21 DE OUTUBRO DE 2017
INFORME ESPECIAL
RICHARD BRANSON NO ESCURO
Aventureiro, bilionário, boa-pinta e poderoso. O britânico Richard Branson é o fundador do grupo Virgin, faturamento anual equivalente a R$ 61,4 bilhões. Discos, aviões, trens, hotéis e turismo espacial estão entre os negócios do conglomerado.
Durante a semana, ele deu uma palestra na Wharton School, Filadélfia. Fila na porta, auditório lotadaço. Cheguei cedo. Sentei bem perto do palco.
Camisa branca com mangas dobradas, cabelo cuidadosamente despenteado e um sorrisão estampado no rosto, o palestrante foi ovacionado quando saltou detrás de uma cortina. Sua primeira frase: "Tem alguma coisa errada aqui". Ato contínuo, pegou uma tesoura - estrategicamente colocada antes sobre mesa de apoio - e cortou a gravata do mediador, um professor de Wharton, em três pedaços, todos jogados para a plateia ao estilo rosas de Roberto Carlos. Delírio. Gritos, risos, aplausos.
De volta aos negócios, Branson, 67 anos, anunciou que o seu primeiro foguete comercial, que levará turistas ao espaço, fica pronto até o começo de 2018. E perguntou ao respeitável público: "Quem aqui gostaria de ir para o espaço (pausa) com passagem de volta?". Quinze por cento ficaram imóveis, eu entre eles. O avião foi inventado há mais de cem anos e, vira e mexe, dá problema. Imagina um foguete.
Branson é um showman. Sofre de dislexia, distúrbio que compromete a capacidade de leitura e, por isso, algumas vezes, o aprendizado. Abandonou a escola aos 15 anos.
Perguntado como isso impacta na sua vida, nem precisou pensar: "Me tornei muito bom na arte de delegar e aprendi a ser simples e a exigir simplicidade".
Aí foi lindo, porque caiu uma daquelas fichas que só caem de vez em quando. É possível transformar a fraqueza em força. Foi o que de mais importante aprendi na palestra, que teve também um surpreendente momento bairrista.
O assunto era engajamento social quando surgiu uma foto no telão. Branson, Nelson Mandela, Jimmy Carter, Kofi Annan. No canto esquerdo, em primeiro plano, Fernando Henrique Cardoso. O palestrante apresentou-os como "pessoas experientes, com elevados padrões morais e que formam um grupo capaz de aconselhar e ajudar a manutenção da paz na Terra". Uau.
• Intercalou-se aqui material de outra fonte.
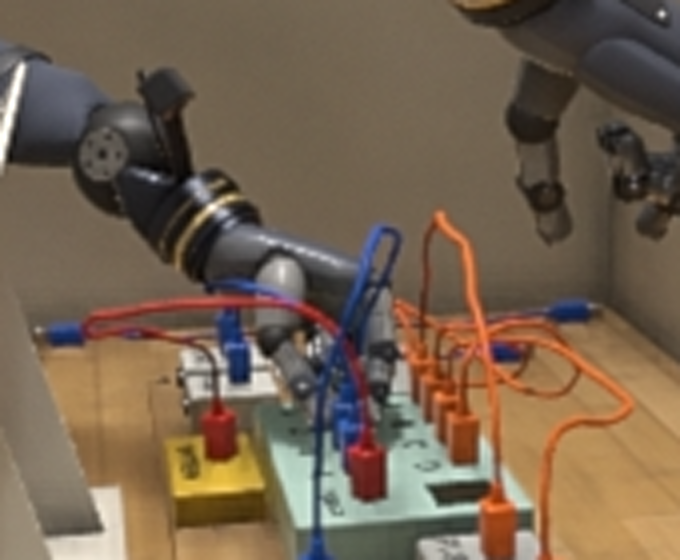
O dono da Virgin está lançando seu novo livro, Encontrando a minha Virgindade, autobiografia que termina com uma lista de 75 ocasiões em que ele poderia ter se machucado muito ou morrido. Surra de assaltantes, mergulho com baleias - chegou perto demais e quase foi atingido pela cauda de uma delas -, acidentes, quedas, saltos, tentativas de sequestro, escaladas, incêndios. "Você só pode perder a sua virgindade uma vez. Mas, em cada aspecto da minha vida - erguendo negócios, construindo a minha família, embarcando em aventuras -, eu tento fazer coisas pela primeira vez todos os dias", explicou.
Achei meio cansativo. Todos os dias? Dá pra ser uma vez por semana ou por mês? E fiz, mentalmente, a minha lista de "close shaves", cortes de lâmina muito rentes à pele, forma que eles usam aqui para definir o que chamaríamos de "quase mifu".
Enfiei um arame na tomada, perguntei pro Chico Buarque a opinião dele sobre o mensalão e assisti a mais de 10 jogos com o Airton e o Balalo no meio-campo. Chega, né? Depois lembrei que nadei com um tubarão. Bem pequeninho. Mas era um. Gostei mais de nadar com golfinho. Mas isso não rende livro nem palestra.
Só posso dizer que fui dos poucos na palestra, talvez o único, a ver um outro Branson. No escuro, quando ele pediu para rodar um vídeo sobre ele mesmo.
Eu estava bem perto do palco. Fiquei olhando fixamente para ele, não para a tela. Assim que as luzes se apagaram, sua expressão mudou. Ele se curvou levemente na cadeira. Tinha agora uma fisionomia cansada, preocupada. Olhar distante. Foram quatro minutos de um Branson quase invisível.
Quatro minutos.
A luz voltou.
O aventureiro, bilionário, boa-pinta e poderoso voltou.